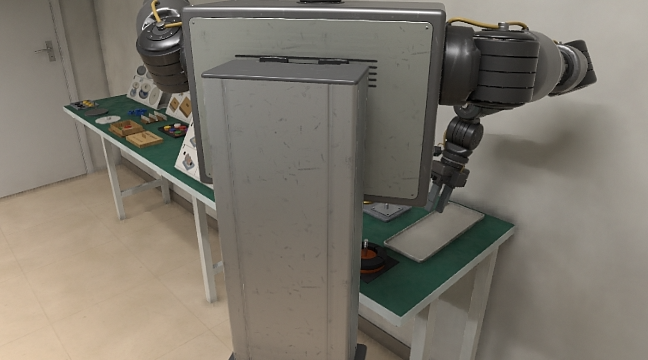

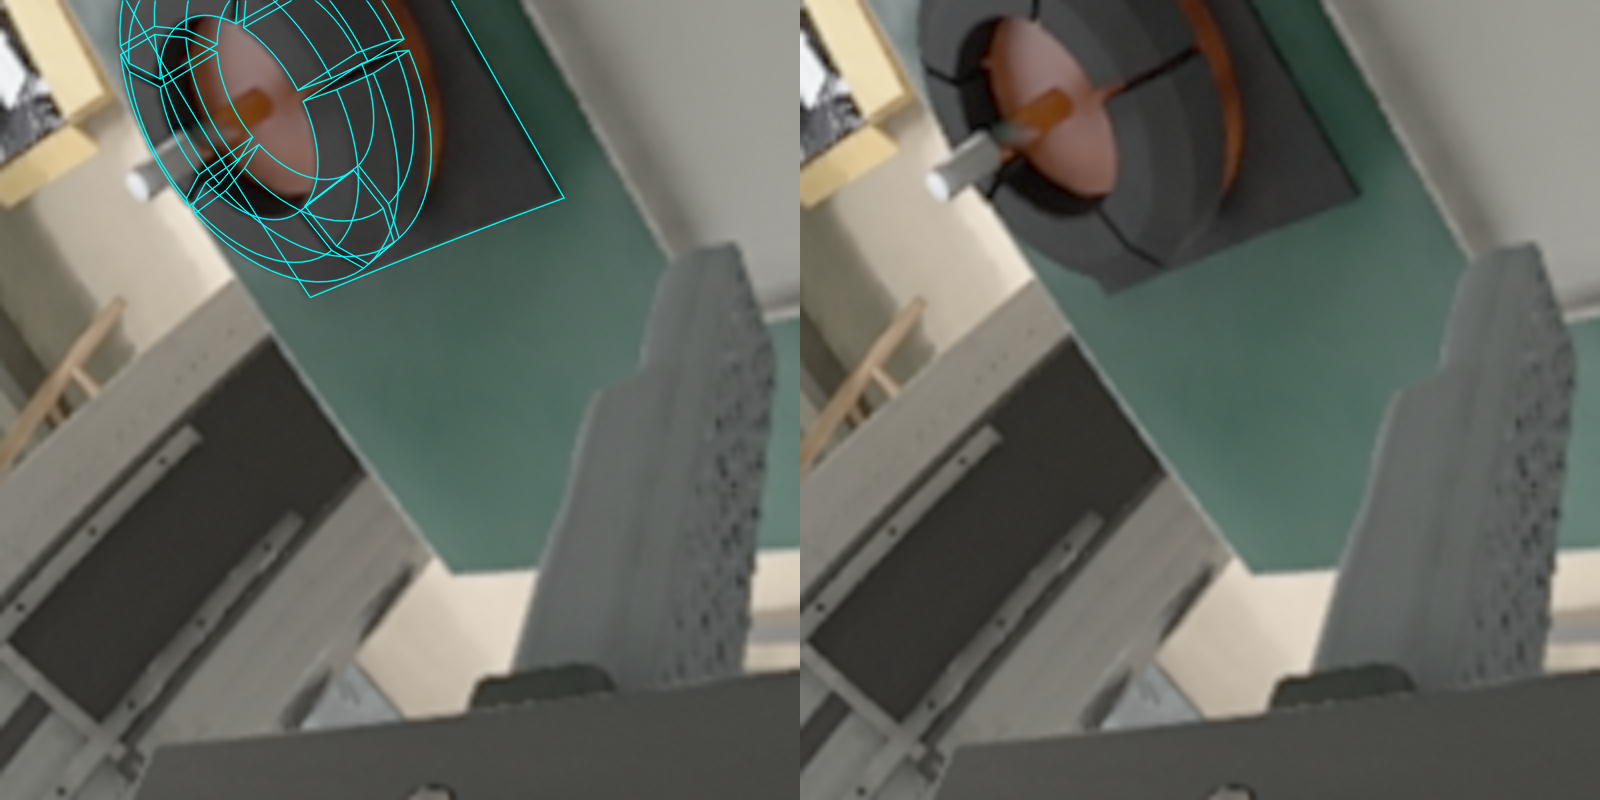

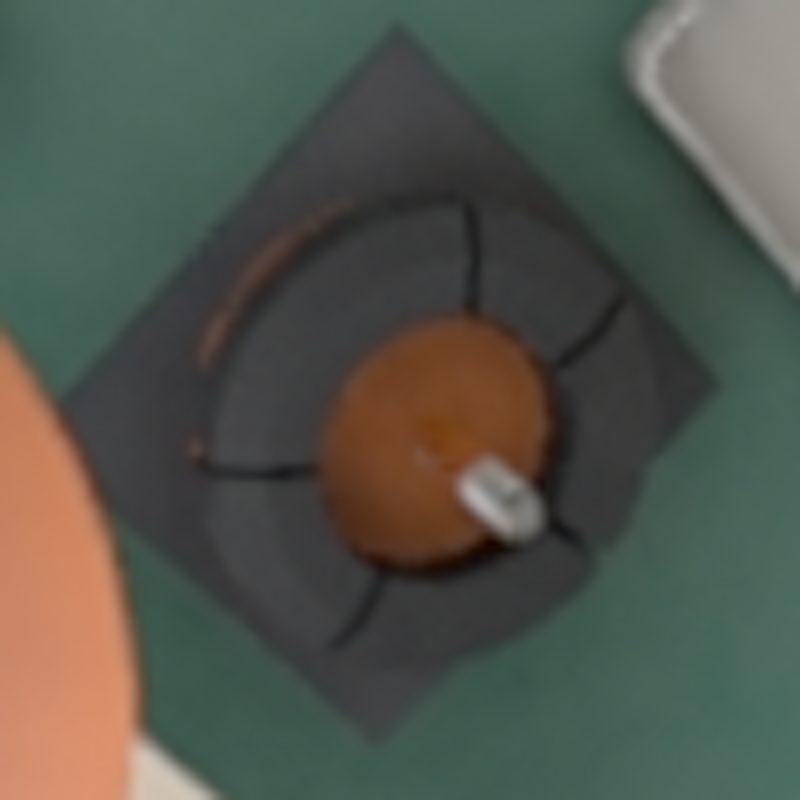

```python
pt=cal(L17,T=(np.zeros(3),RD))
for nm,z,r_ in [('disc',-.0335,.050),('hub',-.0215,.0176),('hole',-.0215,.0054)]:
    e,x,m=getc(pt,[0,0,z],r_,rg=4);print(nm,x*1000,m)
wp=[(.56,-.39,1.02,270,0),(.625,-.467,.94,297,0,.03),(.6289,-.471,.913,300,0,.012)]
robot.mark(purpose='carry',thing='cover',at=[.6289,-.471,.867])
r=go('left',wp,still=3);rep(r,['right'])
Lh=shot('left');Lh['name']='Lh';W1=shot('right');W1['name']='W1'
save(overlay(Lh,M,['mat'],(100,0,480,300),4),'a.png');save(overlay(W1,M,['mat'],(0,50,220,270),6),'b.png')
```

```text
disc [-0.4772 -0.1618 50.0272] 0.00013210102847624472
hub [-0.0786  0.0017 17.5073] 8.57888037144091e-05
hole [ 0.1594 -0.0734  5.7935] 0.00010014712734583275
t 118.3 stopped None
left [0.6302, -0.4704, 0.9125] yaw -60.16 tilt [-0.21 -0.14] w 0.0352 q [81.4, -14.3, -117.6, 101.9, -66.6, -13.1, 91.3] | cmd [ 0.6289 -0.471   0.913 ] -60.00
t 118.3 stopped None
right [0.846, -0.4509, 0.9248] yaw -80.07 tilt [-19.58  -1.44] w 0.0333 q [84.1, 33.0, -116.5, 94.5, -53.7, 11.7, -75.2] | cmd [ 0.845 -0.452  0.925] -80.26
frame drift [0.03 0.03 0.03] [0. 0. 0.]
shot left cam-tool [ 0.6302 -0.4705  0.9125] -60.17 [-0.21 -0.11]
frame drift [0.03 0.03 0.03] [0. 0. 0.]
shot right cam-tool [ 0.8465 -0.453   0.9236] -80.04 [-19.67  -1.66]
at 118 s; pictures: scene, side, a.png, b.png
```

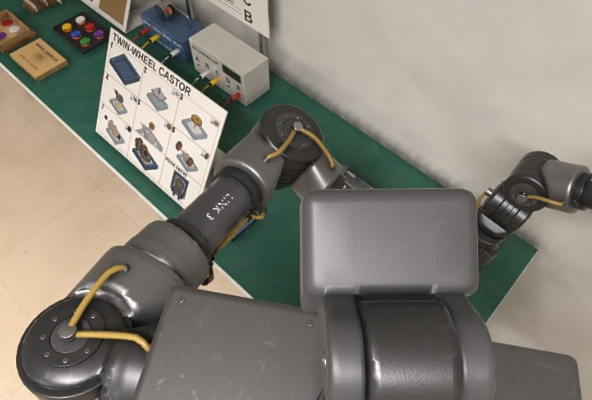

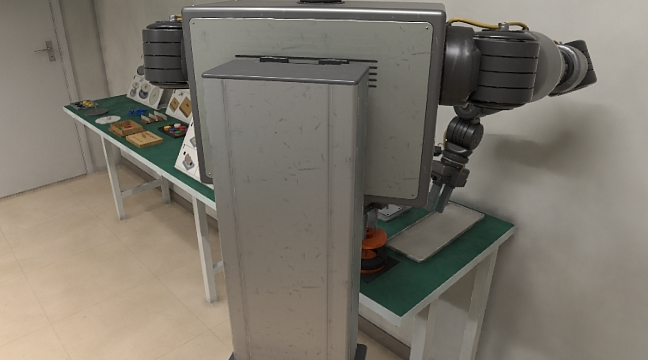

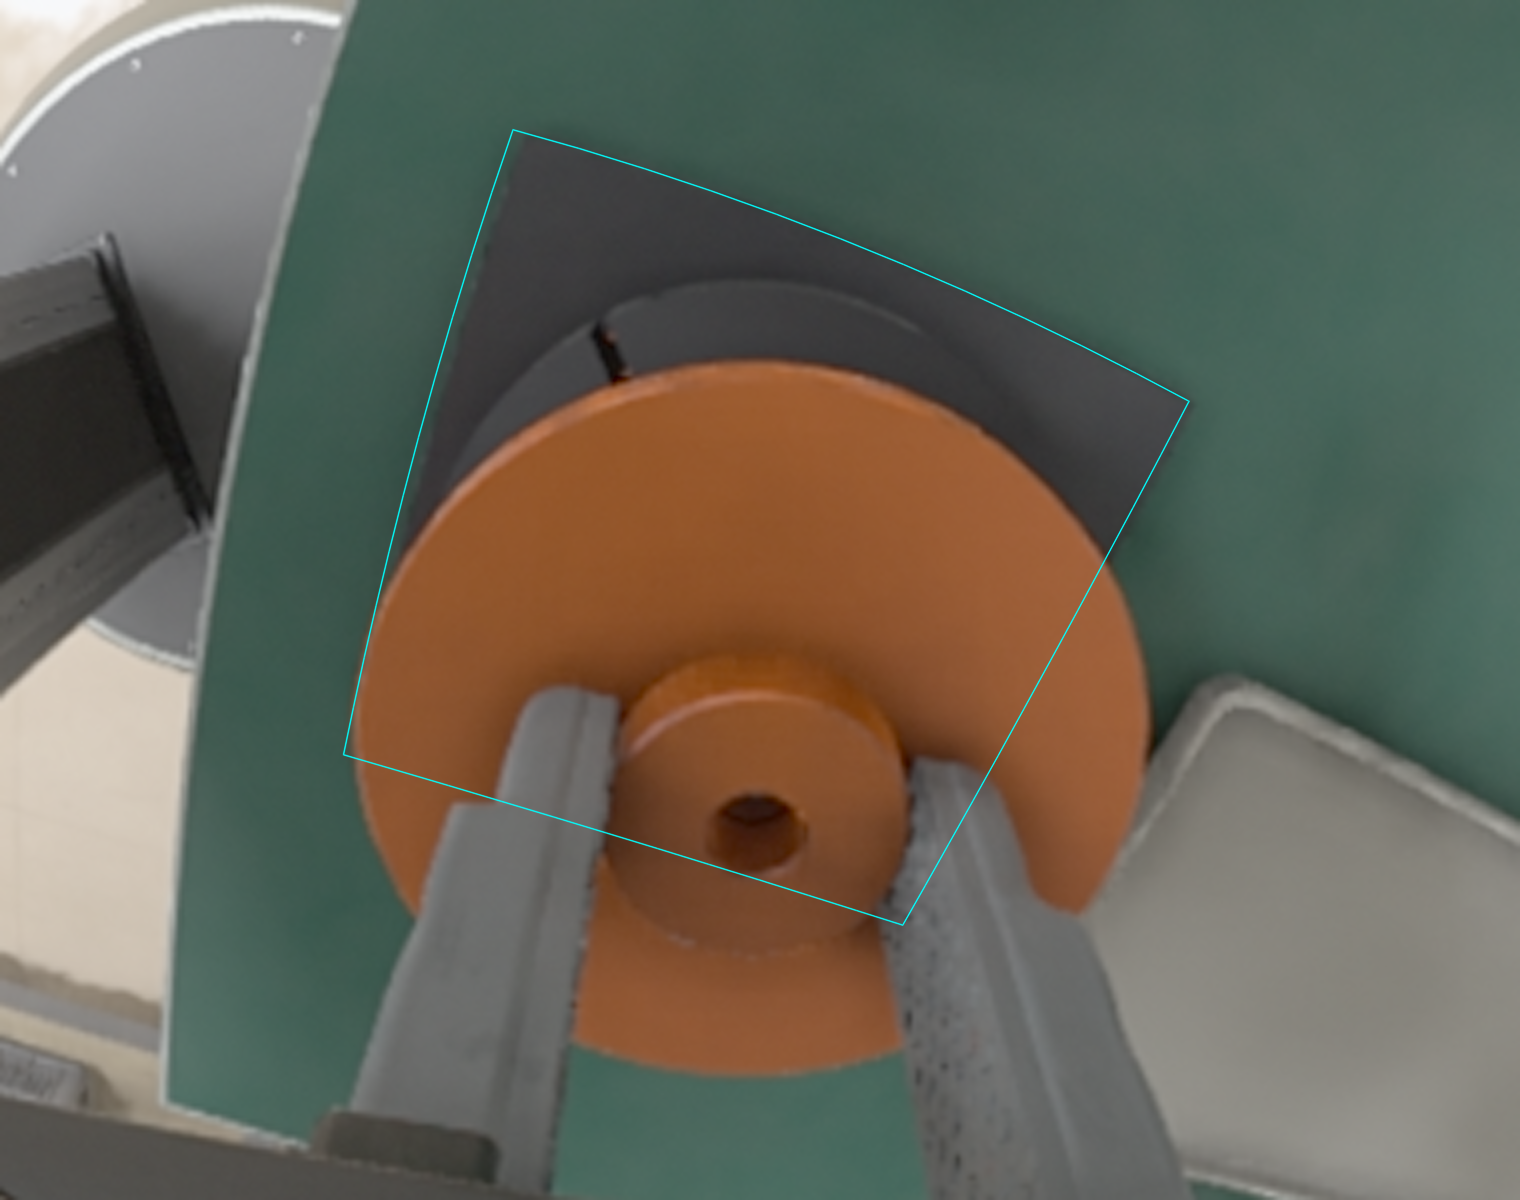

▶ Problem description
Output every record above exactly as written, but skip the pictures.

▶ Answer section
```python
pt=cal(L17,T=(np.zeros(3),RD))
for nm,z,r_ in [('disc',-.0335,.050),('hub',-.0215,.0176),('hole',-.0215,.0054)]:
    e,x,m=getc(pt,[0,0,z],r_,rg=4);print(nm,x*1000,m)
wp=[(.56,-.39,1.02,270,0),(.625,-.467,.94,297,0,.03),(.6289,-.471,.913,300,0,.012)]
robot.mark(purpose='carry',thing='cover',at=[.6289,-.471,.867])
r=go('left',wp,still=3);rep(r,['right'])
Lh=shot('left');Lh['name']='Lh';W1=shot('right');W1['name']='W1'
save(overlay(Lh,M,['mat'],(100,0,480,300),4),'a.png');save(overlay(W1,M,['mat'],(0,50,220,270),6),'b.png')
```

```text
disc [-0.4772 -0.1618 50.0272] 0.00013210102847624472
hub [-0.0786  0.0017 17.5073] 8.57888037144091e-05
hole [ 0.1594 -0.0734  5.7935] 0.00010014712734583275
t 118.3 stopped None
left [0.6302, -0.4704, 0.9125] yaw -60.16 tilt [-0.21 -0.14] w 0.0352 q [81.4, -14.3, -117.6, 101.9, -66.6, -13.1, 91.3] | cmd [ 0.6289 -0.471   0.913 ] -60.00
t 118.3 stopped None
right [0.846, -0.4509, 0.9248] yaw -80.07 tilt [-19.58  -1.44] w 0.0333 q [84.1, 33.0, -116.5, 94.5, -53.7, 11.7, -75.2] | cmd [ 0.845 -0.452  0.925] -80.26
frame drift [0.03 0.03 0.03] [0. 0. 0.]
shot left cam-tool [ 0.6302 -0.4705  0.9125] -60.17 [-0.21 -0.11]
frame drift [0.03 0.03 0.03] [0. 0. 0.]
shot right cam-tool [ 0.8465 -0.453   0.9236] -80.04 [-19.67  -1.66]
at 118 s; pictures: scene, side, a.png, b.png
```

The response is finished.